The U.S. Justice Department is set to release later Friday one of the most sought-after legal documents in recent history: an affidavit supporting the FBI’s recent search of former President Donald Trump’s Florida residence.

The document is being sought by a group of news organizations and others amid intense public interest and political uproar over the FBI’s unprecedented action as part of an ongoing investigation of the former president’s handling of classified government documents after he left the White House in January 2021.

A federal judge directed the Justice Department late Thursday to unseal a redacted version of the affidavit by noon Friday after prosecutors proposed blacking out sections to guard sensitive details about the investigation. The redactions were made under seal and can’t be seen by the public.

The August 8 search of Trump’s Mar-A-Lago estate in Florida, during which FBI agents removed 11 sets of classified documents, some of them labeled top secret, has triggered a political firestorm, with Trump and his allies accusing the Biden administration of “weaponizing” law enforcement against him. The administration denies the charge.

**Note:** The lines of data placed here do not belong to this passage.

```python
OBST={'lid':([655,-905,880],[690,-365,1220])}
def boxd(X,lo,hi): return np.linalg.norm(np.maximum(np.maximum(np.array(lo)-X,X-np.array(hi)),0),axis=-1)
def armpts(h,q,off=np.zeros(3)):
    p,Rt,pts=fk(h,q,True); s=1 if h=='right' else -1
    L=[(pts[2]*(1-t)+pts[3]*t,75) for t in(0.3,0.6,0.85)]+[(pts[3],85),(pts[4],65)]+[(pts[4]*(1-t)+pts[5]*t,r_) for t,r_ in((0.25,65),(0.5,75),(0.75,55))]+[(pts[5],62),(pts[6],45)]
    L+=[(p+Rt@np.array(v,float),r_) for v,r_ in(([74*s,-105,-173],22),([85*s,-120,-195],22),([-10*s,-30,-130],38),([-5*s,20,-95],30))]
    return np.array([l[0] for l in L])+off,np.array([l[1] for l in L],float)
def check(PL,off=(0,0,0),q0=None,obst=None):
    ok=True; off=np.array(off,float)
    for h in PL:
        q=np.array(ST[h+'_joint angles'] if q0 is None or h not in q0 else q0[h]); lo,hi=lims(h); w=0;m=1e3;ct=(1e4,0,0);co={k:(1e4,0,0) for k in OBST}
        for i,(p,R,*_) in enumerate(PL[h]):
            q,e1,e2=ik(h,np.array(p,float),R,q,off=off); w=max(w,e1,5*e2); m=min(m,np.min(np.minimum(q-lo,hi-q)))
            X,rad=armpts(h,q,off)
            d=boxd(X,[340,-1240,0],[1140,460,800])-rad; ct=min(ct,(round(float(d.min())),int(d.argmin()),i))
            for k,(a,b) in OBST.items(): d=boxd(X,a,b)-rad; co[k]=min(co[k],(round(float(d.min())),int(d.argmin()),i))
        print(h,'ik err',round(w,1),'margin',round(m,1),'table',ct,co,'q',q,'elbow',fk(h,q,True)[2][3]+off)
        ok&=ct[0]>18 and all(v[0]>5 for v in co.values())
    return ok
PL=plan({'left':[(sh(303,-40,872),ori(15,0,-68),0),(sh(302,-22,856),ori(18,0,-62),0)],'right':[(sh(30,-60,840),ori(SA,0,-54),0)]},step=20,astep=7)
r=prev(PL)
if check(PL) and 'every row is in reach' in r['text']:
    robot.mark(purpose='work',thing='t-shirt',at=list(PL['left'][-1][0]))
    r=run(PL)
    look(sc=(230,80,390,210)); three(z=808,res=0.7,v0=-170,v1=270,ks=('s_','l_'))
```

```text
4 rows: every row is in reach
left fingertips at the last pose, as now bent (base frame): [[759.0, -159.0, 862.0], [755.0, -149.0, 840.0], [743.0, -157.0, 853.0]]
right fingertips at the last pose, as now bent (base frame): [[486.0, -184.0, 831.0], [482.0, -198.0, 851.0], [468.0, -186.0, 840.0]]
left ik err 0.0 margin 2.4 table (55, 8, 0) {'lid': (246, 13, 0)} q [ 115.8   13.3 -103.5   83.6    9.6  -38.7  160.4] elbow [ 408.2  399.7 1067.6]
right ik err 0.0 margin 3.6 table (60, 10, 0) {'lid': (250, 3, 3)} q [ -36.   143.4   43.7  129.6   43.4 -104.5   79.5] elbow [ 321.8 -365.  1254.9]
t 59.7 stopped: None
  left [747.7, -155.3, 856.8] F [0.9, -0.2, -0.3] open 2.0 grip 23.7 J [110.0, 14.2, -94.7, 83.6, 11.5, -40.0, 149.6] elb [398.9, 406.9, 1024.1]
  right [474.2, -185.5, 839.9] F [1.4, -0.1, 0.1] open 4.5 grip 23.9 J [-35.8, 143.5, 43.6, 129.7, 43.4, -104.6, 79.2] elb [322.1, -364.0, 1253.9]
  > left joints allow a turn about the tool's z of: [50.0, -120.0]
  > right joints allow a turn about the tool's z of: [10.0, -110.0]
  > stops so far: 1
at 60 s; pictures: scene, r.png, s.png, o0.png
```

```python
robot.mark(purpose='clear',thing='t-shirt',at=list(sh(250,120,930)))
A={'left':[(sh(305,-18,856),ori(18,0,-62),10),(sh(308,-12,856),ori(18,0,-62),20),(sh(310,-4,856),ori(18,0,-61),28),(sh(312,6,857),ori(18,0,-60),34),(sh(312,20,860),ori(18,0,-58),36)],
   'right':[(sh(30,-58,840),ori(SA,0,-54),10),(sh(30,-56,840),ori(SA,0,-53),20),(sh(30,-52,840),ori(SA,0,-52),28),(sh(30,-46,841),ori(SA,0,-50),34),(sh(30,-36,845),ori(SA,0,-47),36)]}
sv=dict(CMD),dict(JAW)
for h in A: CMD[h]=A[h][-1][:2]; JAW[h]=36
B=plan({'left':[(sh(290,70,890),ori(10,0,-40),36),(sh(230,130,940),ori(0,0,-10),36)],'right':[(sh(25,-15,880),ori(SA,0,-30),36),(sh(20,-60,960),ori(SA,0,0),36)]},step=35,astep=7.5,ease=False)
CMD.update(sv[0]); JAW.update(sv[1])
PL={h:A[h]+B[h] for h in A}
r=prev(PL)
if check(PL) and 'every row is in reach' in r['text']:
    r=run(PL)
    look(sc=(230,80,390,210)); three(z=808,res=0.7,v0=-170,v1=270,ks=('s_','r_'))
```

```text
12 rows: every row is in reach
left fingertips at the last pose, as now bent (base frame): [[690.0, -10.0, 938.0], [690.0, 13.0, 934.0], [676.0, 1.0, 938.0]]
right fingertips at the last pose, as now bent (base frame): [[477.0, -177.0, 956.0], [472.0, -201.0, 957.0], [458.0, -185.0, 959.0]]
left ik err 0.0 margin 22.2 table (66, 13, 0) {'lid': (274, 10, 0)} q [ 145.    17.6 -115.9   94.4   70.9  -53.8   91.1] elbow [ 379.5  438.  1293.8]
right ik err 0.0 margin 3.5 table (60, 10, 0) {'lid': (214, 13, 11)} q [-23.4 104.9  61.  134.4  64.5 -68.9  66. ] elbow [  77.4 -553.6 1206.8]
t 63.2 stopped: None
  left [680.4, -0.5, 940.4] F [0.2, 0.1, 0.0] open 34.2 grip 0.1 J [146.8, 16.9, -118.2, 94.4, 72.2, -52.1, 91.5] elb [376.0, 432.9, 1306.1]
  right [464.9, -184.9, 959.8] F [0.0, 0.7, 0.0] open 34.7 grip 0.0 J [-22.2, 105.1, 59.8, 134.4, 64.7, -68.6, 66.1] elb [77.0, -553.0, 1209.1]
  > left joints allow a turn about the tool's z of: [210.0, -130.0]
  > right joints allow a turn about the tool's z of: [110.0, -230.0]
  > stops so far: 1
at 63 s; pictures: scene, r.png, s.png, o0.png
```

The search warrant, unsealed on August 12, showed that Trump is being investigated for potential violations of the Espionage Act and other offenses in connection with his handling of government documents.

On his Truth Social platform, Trump, who has said he wants the affidavit unsealed, wrote Friday, “The political Hacks and Thugs had no right under the Presidential Records Act to storm Mar-a-Lago and steal everything in sight, including Passports and privileged documents.”

Just what details about the investigation the affidavit will reveal remains to be seen. Before Federal Magistrate Judge Bruce Reinhart’s order, the Justice Department had opposed making the affidavit public, saying it contains critical details about the ongoing investigations, and requires so many redactions that unsealing it would worthless.

But Reinhart appeared to accept the government’s proposed redactions to the document. In his order, Reinhart wrote that he had reviewed the redacted affidavit as well as an accompanying legal memo, and found that “the Government has met its burden of showing a compelling reason/good cause to seal portions of the Affidavit because disclosure would reveal (1) the identities of witnesses, law enforcement agents, and uncharged parties, (2) the investigation’s strategy, direction, scope, sources, and methods, and (3) grand jury information protected by Federal Rule of Criminal Procedure.”

Citing the “historical significance” of the Mar-A-Lago search, media outlets pressing for unsealing the affidavit filed a new motion on Thursday asking that portions of the Justice Department’s memo justifying the redactions be unsealed.

“Like the search warrant affidavit itself, the Brief is a judicial record to which a presumption of public access applies,” they wrote.

FILE - This is an aerial view of former President Donald Trump's Mar-a-Lago estate, Aug. 10, 2022, in Palm Beach, Florida.

FILE – This is an aerial view of former President Donald Trump’s Mar-a-Lago estate, Aug. 10, 2022, in Palm Beach, Florida.

The FBI’s search of Mar-A-Lago came seven months after Trump turned over to the National Archives 15 boxes of government records that he’d taken to Mar-A-Lago after leaving the White House in January 2021.

Under the Presidential Records Act, all presidential records are the property of the U.S. government and must be turned over to the National Archives by outgoing presidents.

In a May 10 letter to a Trump lawyer, acting U.S. archivist Debra Wall wrote that the boxes included more than 100 classified documents consisting of more than 700 pages. The National Archives released the letter this week.

The FBI investigation of Trump’s handling of classified records represents the latest legal headache for the former president as he mulls running for re-election in 2024.

In the 21 months since he lost his re-election bid in November 2020, Trump has been under investigation by congressional investigators and prosecutors for his efforts to overturn the results of the vote.